Conflicts of interest

The authors declare no conflict of interest.

Data availability

The data supporting this article have been included as part of the SI.

Additional figures and data on the absorbance, atomic force microscopy (AFM) images, photoluminescence (PL), time-resolved PL (TRPL), fluorescence images of thin films under UV light, crystallite sizes, and a summary table of our device performance compared to other published studies. It also features a short video showcasing the operation of the PeLEDs device. See DOI: https://doi.org/10.1039/d5tc01143d

Acknowledgements

The authors acknowledge Penn State Materials Characterization Lab for the use of the Malvern Panalytical Empyrean III and field-emission scanning electron microscopy (FE-SEM) Verios G4 UC SEM (Thermo Scientific, Hillsboro, OR) and staff Nichole M. Wonderling and Julie M. Anderson for help with the XRD and SEM measurements.

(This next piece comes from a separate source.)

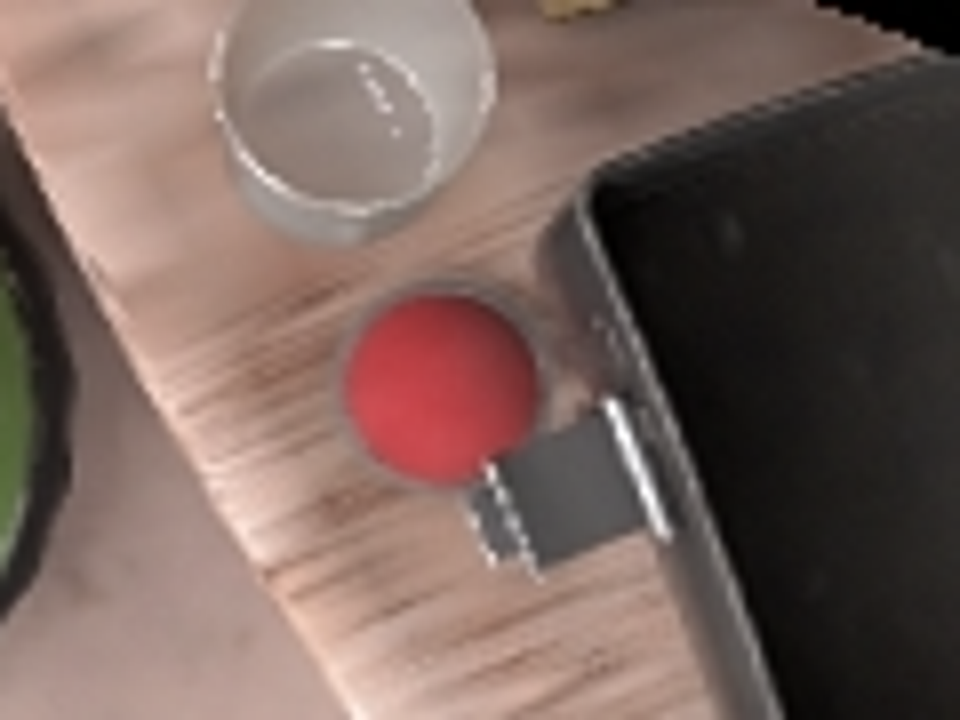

The authors would like to thank Oluwatosin S. Obaseki for his assistance with proofreading the first draft. KOI acknowledges the use of facilities and instrumentation supported by NSF through the Penn State Center for Nanoscale Science, Materials Research Science and Engineering Center [DMR-2011839]. KOI acknowledges the support from the Office of the Dean of the Natural and Applied Sciences for funding this research. KOI acknowledges the Nyenhuis grant from the Brookstra Faculty Development Fund. EJ acknowledges the Doumon lab for the supervision, help, and discussion during his partial summer research time at Penn State, University Park. IMA acknowledges support from the Institute of Energy and the Environment (IEE) of The Pennsylvania State University, University Park. NYD acknowledges support from the Materials Research Institute (MRI) of The Pennsylvania State University, University Park.